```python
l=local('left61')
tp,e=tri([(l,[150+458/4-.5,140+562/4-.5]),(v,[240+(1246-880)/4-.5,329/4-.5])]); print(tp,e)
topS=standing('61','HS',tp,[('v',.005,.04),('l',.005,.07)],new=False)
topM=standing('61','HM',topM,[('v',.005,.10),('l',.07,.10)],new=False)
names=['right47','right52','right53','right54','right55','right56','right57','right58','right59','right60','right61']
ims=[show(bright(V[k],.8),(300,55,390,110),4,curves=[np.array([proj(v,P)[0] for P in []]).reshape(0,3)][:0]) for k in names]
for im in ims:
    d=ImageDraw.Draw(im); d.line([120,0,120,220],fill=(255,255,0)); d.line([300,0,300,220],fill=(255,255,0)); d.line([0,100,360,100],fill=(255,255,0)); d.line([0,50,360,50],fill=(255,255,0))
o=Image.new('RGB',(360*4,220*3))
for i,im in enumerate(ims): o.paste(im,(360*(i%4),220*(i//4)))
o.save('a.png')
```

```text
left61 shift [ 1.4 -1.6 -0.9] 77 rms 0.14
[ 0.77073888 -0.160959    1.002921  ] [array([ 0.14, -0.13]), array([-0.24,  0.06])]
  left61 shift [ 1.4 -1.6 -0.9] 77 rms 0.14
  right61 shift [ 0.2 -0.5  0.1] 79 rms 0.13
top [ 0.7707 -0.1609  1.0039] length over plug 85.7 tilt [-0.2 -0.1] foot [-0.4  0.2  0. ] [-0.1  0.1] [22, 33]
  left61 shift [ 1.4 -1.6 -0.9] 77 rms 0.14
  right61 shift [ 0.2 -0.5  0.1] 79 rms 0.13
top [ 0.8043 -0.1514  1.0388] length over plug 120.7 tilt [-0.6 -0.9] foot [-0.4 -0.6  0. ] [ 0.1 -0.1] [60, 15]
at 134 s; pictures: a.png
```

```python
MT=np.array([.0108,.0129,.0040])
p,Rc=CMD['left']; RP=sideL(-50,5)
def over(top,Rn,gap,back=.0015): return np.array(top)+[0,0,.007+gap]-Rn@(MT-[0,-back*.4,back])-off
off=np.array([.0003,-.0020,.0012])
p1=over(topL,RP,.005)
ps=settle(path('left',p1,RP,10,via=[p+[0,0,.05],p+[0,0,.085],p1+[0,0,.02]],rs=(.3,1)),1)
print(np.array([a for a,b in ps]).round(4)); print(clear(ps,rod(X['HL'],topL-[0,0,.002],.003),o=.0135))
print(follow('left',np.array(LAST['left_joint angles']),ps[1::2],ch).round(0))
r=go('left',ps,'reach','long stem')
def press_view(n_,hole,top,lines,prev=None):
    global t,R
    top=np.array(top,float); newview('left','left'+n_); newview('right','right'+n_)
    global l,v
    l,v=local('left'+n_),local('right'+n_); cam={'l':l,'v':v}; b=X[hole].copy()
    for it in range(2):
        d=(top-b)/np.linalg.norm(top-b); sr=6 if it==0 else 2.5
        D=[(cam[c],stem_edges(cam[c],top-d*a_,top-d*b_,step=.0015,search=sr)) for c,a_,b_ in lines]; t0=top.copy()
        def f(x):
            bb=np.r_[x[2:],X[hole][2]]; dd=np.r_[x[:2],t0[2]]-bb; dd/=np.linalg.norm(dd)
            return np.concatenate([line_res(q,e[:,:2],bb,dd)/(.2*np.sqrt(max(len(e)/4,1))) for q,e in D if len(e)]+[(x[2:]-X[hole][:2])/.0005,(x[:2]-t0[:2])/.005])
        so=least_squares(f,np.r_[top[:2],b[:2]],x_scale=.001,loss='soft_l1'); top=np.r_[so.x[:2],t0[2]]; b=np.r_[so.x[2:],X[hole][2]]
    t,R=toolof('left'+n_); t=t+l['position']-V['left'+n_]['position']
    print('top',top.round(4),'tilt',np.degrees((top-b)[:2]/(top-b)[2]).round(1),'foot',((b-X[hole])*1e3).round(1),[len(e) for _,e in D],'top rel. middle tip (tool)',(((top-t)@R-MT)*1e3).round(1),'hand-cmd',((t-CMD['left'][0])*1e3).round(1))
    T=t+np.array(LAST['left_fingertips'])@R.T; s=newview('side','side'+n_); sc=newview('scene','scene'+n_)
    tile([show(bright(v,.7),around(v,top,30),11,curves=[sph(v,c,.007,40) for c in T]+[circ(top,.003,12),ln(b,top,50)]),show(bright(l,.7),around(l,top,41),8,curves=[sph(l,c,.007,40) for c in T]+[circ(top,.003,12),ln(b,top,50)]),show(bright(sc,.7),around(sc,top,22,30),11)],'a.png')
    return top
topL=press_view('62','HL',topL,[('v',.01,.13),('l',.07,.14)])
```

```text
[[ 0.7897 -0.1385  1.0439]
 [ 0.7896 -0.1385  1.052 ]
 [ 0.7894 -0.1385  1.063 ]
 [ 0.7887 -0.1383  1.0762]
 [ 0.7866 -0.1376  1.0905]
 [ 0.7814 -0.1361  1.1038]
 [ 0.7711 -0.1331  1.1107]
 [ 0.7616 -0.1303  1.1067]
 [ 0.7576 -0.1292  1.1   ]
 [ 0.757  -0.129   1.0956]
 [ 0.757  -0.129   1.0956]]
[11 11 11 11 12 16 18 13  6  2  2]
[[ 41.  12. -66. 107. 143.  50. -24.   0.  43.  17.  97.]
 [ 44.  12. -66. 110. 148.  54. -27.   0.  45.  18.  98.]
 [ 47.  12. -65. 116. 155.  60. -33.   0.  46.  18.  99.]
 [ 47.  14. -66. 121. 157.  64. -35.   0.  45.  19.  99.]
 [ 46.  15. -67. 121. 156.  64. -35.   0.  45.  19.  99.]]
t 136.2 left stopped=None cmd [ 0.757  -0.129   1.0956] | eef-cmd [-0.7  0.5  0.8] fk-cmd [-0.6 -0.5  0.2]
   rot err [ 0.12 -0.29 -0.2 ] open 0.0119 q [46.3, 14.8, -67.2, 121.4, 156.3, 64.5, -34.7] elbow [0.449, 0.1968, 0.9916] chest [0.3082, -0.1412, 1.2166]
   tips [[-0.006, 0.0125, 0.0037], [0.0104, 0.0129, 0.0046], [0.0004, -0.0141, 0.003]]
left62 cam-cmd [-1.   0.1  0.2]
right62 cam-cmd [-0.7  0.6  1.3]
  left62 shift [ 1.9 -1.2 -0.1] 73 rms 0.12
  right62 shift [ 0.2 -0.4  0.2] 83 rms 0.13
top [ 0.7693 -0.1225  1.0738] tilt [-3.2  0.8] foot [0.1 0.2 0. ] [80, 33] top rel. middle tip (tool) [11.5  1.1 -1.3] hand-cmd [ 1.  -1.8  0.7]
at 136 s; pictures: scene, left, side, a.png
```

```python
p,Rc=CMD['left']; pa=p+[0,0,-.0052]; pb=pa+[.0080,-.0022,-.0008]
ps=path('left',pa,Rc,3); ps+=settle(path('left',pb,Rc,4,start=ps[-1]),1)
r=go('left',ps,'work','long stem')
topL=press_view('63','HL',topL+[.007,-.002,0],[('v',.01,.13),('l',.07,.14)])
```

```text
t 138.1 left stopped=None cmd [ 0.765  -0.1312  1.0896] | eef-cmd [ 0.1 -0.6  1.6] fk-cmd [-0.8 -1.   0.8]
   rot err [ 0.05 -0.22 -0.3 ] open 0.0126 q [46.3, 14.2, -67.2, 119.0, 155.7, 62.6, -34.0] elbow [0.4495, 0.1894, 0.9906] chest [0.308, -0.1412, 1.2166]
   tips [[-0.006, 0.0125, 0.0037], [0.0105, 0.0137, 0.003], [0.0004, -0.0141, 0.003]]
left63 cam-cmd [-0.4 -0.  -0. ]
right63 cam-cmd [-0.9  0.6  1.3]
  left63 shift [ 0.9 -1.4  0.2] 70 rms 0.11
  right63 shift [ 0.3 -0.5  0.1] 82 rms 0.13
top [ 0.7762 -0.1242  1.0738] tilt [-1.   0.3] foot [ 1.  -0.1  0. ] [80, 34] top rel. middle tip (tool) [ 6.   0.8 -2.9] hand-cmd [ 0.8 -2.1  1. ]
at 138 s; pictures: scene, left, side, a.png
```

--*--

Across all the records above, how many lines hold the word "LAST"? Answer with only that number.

2